Making the decision to give yourself more fully to a vocation is always a little fraught. I’m not just talking about changing jobs, though that may be part of it. I mean that dedicating yourself to work that is deeply connected to your identity can come with a host of challenges. It may mean giving up a job that included the security of a pension and benefits, it likely means reduced income, and it can present new challenges for how to balance the pursuit of that vocation with the needs of home and family. And it’s not just about the paycheck or other practical concerns. When we feel something deeply as our vocation then our work is also attached to our identity. We don’t just risk our income, we risk ourselves.

We risk ourselves so that we might be a part of something meaningful, sharing some beauty, truth, and goodness with the world. But taking on a risk like this involves hope, and true hope is neither wishful thinking nor coldly calculated certainty. Hope is an act of faith in which we must reach out beyond ourselves and wait for someone to reach back.

When we choose the risk of hope we should probably be prepared for the inevitability of failure and disappointment. We audition but don’t get the gig, we produce a show but almost no one comes to it, we plan a national tour of our one-person show but we have to cancel it due to a global pandemic… hypothetically speaking.

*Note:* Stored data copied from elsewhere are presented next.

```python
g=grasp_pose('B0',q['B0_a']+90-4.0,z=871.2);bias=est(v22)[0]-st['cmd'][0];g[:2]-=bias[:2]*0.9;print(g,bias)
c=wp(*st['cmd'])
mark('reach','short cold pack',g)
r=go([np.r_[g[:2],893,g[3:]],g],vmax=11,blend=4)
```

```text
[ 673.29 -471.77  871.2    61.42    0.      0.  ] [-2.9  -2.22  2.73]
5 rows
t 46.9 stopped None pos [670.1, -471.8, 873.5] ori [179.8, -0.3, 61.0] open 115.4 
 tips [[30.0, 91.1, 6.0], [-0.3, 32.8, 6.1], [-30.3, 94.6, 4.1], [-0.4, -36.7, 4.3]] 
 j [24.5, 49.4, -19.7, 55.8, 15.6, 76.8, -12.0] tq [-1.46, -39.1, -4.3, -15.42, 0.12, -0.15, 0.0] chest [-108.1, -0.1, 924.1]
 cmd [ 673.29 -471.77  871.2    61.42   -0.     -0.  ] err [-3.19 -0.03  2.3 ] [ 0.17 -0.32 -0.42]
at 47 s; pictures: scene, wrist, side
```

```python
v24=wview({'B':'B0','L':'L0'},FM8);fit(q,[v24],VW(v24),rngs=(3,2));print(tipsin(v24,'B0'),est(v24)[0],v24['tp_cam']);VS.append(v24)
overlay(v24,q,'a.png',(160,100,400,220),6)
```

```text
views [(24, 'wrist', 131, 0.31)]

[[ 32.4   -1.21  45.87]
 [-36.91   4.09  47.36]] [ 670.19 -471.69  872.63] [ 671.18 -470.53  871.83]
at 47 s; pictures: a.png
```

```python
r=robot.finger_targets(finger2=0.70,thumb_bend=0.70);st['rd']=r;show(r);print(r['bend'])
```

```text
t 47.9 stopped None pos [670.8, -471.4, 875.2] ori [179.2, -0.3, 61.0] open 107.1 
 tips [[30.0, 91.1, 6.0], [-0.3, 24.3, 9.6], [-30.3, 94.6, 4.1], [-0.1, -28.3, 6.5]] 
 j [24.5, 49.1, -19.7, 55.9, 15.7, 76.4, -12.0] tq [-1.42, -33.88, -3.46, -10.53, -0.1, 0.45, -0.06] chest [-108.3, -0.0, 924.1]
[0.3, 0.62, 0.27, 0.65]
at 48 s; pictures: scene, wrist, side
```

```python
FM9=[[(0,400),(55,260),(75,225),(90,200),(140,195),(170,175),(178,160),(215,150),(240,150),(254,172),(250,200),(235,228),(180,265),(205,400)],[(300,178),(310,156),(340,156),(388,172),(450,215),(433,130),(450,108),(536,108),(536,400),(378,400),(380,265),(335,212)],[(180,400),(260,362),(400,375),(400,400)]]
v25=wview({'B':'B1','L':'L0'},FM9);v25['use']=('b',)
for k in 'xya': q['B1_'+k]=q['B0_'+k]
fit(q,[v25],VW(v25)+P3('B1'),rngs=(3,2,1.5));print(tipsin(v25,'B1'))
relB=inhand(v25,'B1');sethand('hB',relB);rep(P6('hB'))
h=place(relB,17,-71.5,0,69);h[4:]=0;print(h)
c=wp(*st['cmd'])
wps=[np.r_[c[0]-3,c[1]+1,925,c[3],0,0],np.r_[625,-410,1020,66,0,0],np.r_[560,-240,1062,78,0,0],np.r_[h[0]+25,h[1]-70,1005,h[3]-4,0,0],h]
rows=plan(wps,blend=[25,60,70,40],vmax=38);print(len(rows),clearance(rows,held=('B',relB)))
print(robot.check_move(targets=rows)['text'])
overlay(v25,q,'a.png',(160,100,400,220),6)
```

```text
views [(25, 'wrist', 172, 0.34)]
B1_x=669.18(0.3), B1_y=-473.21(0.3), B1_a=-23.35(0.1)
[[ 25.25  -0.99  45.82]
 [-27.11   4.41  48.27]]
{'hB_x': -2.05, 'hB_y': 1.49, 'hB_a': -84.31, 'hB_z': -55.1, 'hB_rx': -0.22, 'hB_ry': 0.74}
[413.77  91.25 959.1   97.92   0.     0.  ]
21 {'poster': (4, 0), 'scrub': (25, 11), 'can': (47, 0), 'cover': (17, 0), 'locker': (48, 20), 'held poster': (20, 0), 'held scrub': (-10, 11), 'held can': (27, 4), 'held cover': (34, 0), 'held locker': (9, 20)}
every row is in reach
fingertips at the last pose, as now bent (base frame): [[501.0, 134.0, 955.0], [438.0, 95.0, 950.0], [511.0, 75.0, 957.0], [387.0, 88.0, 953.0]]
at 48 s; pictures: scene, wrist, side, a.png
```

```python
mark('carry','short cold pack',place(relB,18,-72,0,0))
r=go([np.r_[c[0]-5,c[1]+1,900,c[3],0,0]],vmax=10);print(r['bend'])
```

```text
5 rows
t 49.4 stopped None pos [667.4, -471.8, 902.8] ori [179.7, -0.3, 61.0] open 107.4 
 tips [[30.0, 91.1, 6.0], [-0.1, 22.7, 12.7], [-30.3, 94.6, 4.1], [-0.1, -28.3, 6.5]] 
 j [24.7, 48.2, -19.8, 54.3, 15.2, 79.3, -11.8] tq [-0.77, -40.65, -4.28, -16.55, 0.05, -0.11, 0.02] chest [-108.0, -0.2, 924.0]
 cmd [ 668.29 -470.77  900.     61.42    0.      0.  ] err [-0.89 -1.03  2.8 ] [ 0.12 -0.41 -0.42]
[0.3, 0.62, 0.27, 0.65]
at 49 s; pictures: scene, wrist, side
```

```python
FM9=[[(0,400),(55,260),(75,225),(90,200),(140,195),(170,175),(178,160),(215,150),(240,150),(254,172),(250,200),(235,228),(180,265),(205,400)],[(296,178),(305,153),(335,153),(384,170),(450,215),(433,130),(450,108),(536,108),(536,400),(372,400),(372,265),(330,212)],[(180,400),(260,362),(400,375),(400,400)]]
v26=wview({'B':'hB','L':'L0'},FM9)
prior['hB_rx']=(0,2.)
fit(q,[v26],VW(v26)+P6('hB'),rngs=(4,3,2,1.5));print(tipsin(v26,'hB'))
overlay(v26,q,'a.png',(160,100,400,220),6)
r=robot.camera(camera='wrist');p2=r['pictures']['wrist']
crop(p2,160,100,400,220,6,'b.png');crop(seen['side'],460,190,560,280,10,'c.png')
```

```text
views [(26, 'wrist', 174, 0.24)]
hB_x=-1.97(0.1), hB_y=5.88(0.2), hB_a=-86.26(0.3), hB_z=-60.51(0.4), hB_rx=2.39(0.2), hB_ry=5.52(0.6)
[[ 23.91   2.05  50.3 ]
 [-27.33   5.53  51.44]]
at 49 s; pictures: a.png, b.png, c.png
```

These kinds of challenges – challenges that I think many of us have felt more acutely over the past few years – can be hope killers. Whether it’s hope for yourself or hope for the world.

How can a person be hopeful in their vocation when a virus still threatens to cancel every live performance they are a part of? Why be hopeful when climate change increasingly threatens our planet and we seem powerless to stop it? What is there to be hopeful about when our societies and cultures are increasingly polarized and fractured in deeply destructive ways? Just to name a few little things that can make us feel hopeless.

But hope, dumb hope, it’s still there pulling us forward in the face of these questions? That’s why we continue to pursue the vocations we care about. That’s why artists like me continue to write stories, sing songs, and share our art with the world – Hope. We continue to hope that a better future is still coming, and we believe, foolishly perhaps, that holding up hope – not easy hope, not naive hope, but fiercely humble hope – is the only way we might move toward that better future.

Back in 2016, my friend Dave released his first EP as a singer-songwriter, using his last name as a handle, Von Bieker. He took a risk in pursuit of a vocation that he has felt deep in his bones as long as I’ve known him (which is a long time). Seeing Dave take that risk is part of what encouraged me to continue stepping forward into my vocation as a theatre artist. It’s been beautiful to journey together with Dave as we continue to encourage one another in our work, even through the challenges of the pandemic.

Dave’s newest project is called “Dumb Hope”. He’s raising $10’000 to make an album that, in his words, “…taps into my deepest beliefs about the world… These songs deal with parenting, family breakdown, loss, death, abuse, cult control … and hope.”

I’ve had the joy of hosting a Von Bieker concert in my backyard twice, and I think it’s going to have to be an annual event now. I hope that I get to welcome my friend back next summer. I hope we get to celebrate the release of his new album. I hope you consider contributing some money to make that album happen which you can do right here - crowdfundr.com/dumb-hope…

I hope that you too, still find hope, dumb hope, to keep doing the work that points us toward a better future.